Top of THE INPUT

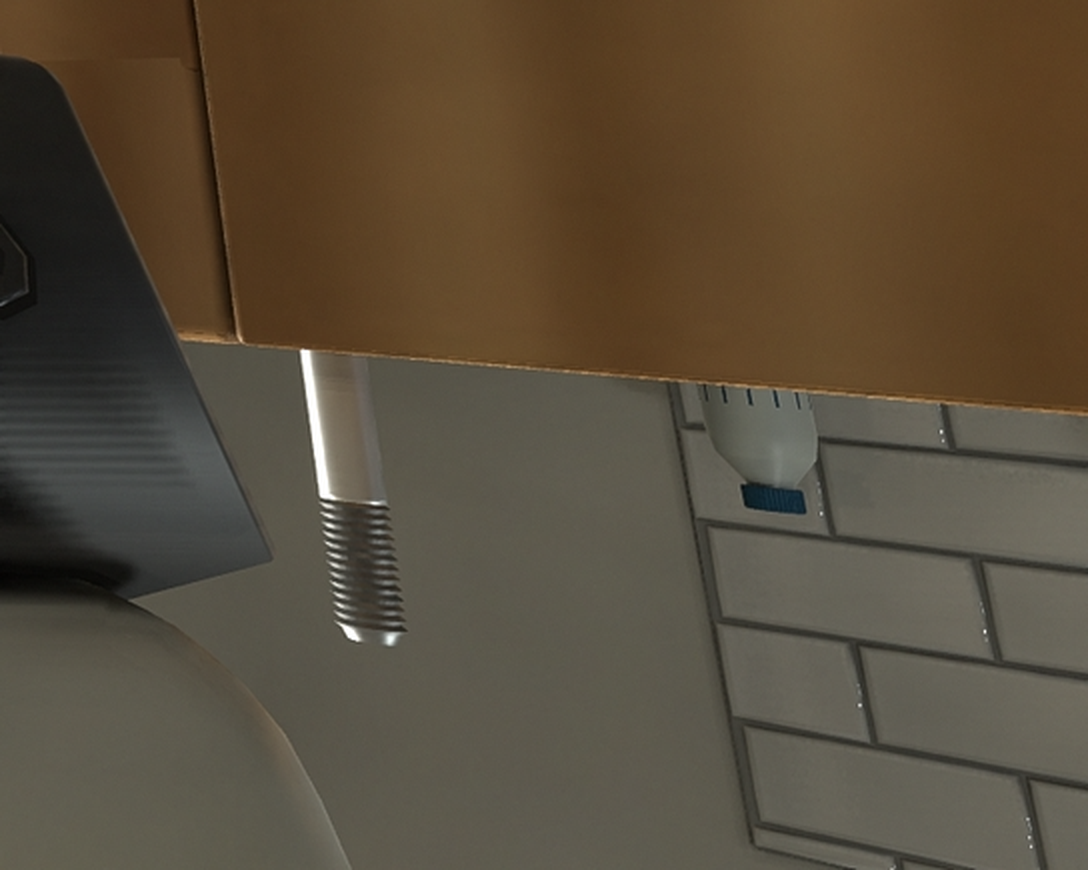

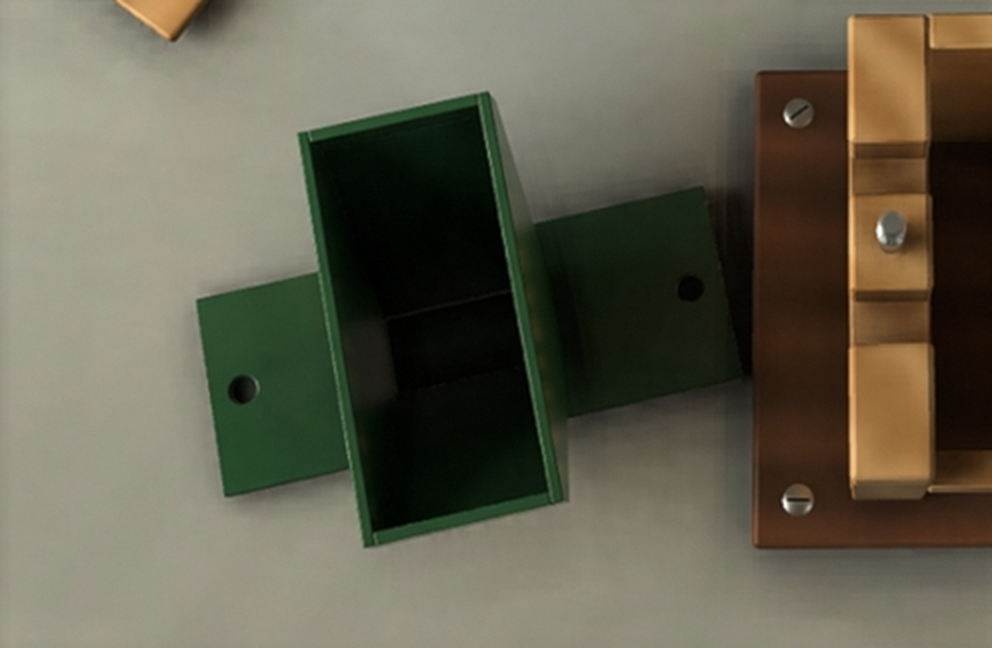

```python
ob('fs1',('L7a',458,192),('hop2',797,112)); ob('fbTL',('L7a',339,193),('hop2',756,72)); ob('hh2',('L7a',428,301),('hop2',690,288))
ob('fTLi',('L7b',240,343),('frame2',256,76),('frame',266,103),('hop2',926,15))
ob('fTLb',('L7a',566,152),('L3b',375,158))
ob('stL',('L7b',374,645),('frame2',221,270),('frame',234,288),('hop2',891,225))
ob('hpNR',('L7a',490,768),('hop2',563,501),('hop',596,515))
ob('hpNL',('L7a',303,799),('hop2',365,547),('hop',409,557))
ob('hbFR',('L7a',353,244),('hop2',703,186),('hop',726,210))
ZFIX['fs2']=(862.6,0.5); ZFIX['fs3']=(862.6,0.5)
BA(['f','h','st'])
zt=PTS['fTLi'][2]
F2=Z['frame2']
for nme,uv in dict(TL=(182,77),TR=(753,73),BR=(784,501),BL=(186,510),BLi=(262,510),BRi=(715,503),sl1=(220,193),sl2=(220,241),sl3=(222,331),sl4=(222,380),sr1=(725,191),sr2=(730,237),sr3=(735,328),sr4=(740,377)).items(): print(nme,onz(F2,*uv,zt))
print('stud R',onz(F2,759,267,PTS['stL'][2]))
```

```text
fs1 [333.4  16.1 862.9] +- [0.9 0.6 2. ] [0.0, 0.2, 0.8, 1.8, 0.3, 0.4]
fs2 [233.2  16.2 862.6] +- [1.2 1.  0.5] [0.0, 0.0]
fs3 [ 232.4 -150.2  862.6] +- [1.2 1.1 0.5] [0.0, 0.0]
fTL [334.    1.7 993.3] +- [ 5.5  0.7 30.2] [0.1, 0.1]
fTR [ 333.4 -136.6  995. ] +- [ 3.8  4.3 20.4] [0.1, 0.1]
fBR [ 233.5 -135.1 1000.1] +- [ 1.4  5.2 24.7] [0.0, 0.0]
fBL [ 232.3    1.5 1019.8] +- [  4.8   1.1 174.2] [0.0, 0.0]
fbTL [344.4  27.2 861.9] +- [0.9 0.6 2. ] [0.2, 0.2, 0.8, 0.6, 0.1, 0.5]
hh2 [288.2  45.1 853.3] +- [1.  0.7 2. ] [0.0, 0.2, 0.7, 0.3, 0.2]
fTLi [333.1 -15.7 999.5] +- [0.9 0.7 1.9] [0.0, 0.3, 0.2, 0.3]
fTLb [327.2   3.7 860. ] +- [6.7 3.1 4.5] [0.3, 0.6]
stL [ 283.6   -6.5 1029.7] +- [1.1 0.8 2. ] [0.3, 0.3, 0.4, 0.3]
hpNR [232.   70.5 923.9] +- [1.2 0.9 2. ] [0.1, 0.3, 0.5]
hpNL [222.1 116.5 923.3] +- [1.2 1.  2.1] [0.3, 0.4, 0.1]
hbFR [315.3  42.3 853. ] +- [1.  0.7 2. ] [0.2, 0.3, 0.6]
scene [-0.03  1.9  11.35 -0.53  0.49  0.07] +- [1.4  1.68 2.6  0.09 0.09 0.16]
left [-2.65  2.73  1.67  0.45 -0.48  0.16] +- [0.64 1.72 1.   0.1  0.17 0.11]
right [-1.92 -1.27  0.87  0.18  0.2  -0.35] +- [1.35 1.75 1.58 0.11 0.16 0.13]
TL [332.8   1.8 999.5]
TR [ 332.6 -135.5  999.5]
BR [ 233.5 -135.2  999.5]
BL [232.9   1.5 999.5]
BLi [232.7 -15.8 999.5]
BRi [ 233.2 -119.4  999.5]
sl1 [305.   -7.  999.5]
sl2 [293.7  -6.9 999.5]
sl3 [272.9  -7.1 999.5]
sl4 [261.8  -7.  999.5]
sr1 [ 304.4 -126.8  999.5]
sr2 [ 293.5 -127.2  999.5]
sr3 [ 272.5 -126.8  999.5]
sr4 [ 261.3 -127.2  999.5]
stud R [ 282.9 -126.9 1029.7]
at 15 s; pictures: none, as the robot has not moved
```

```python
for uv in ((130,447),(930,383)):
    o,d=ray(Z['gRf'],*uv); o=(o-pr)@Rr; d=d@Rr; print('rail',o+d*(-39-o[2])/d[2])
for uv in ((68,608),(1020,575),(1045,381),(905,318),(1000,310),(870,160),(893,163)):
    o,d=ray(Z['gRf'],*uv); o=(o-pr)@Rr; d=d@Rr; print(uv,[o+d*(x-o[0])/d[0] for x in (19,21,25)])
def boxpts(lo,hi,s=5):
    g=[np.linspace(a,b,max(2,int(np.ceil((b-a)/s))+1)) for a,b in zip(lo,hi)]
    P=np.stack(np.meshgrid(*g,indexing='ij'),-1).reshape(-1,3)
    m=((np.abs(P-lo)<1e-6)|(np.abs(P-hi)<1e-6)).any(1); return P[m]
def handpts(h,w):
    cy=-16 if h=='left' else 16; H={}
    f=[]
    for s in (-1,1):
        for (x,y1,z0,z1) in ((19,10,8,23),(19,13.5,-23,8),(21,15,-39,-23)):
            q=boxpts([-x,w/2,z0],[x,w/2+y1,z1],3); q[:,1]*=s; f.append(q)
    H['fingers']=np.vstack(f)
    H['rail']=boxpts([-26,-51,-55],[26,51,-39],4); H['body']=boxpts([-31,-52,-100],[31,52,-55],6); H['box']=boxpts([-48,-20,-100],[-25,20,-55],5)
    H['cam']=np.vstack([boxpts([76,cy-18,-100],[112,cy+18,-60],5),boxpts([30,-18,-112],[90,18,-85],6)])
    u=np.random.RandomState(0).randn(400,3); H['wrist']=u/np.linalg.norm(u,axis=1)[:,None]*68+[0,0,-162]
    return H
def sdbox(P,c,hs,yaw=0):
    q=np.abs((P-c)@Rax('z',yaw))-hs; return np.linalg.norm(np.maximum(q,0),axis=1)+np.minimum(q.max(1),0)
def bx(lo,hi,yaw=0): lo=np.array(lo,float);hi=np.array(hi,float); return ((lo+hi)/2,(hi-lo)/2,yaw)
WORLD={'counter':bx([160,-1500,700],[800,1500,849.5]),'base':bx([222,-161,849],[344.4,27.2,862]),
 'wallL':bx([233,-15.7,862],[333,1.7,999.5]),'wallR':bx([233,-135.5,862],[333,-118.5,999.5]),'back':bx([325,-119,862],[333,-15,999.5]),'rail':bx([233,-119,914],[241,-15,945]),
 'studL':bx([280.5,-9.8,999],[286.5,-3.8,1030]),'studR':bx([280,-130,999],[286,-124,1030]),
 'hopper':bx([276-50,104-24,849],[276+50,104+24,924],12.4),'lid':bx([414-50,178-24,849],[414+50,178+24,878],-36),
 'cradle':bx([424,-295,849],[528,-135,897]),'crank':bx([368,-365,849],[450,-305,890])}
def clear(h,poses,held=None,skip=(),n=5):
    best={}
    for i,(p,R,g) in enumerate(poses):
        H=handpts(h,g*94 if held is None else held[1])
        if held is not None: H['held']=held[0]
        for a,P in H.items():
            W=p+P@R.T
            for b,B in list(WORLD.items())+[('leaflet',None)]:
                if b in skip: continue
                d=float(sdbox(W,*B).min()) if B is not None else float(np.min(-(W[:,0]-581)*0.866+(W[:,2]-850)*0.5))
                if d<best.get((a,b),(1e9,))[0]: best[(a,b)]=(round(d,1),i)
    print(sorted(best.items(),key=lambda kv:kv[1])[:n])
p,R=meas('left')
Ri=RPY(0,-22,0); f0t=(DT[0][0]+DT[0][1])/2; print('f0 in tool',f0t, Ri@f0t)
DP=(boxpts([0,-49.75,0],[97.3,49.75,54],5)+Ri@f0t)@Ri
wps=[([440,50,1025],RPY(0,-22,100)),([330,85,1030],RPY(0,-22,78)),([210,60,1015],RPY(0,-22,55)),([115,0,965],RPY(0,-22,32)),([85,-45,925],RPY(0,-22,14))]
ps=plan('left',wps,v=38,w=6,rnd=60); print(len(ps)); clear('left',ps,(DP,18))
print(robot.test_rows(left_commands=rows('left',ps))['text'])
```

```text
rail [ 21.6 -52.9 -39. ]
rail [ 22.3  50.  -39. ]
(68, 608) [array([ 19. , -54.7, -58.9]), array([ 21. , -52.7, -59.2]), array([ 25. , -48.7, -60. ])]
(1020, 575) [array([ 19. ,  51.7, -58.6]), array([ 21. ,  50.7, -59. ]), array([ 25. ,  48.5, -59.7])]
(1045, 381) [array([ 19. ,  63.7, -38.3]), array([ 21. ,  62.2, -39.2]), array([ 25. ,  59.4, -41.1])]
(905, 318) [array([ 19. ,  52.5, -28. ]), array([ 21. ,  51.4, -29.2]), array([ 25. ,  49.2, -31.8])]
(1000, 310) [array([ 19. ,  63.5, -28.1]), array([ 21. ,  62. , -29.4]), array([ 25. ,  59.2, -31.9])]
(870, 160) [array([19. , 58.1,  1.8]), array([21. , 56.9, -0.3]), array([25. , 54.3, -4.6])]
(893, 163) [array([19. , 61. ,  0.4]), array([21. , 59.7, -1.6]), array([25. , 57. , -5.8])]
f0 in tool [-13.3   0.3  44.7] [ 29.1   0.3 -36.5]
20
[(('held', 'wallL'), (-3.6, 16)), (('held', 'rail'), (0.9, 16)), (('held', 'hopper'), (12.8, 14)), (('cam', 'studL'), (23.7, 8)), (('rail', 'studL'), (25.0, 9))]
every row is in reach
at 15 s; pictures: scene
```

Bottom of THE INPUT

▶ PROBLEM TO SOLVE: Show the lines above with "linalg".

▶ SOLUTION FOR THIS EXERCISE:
    u=np.random.RandomState(0).randn(400,3); H['wrist']=u/np.linalg.norm(u,axis=1)[:,None]*68+[0,0,-162]
    q=np.abs((P-c)@Rax('z',yaw))-hs; return np.linalg.norm(np.maximum(q,0),axis=1)+np.minimum(q.max(1),0)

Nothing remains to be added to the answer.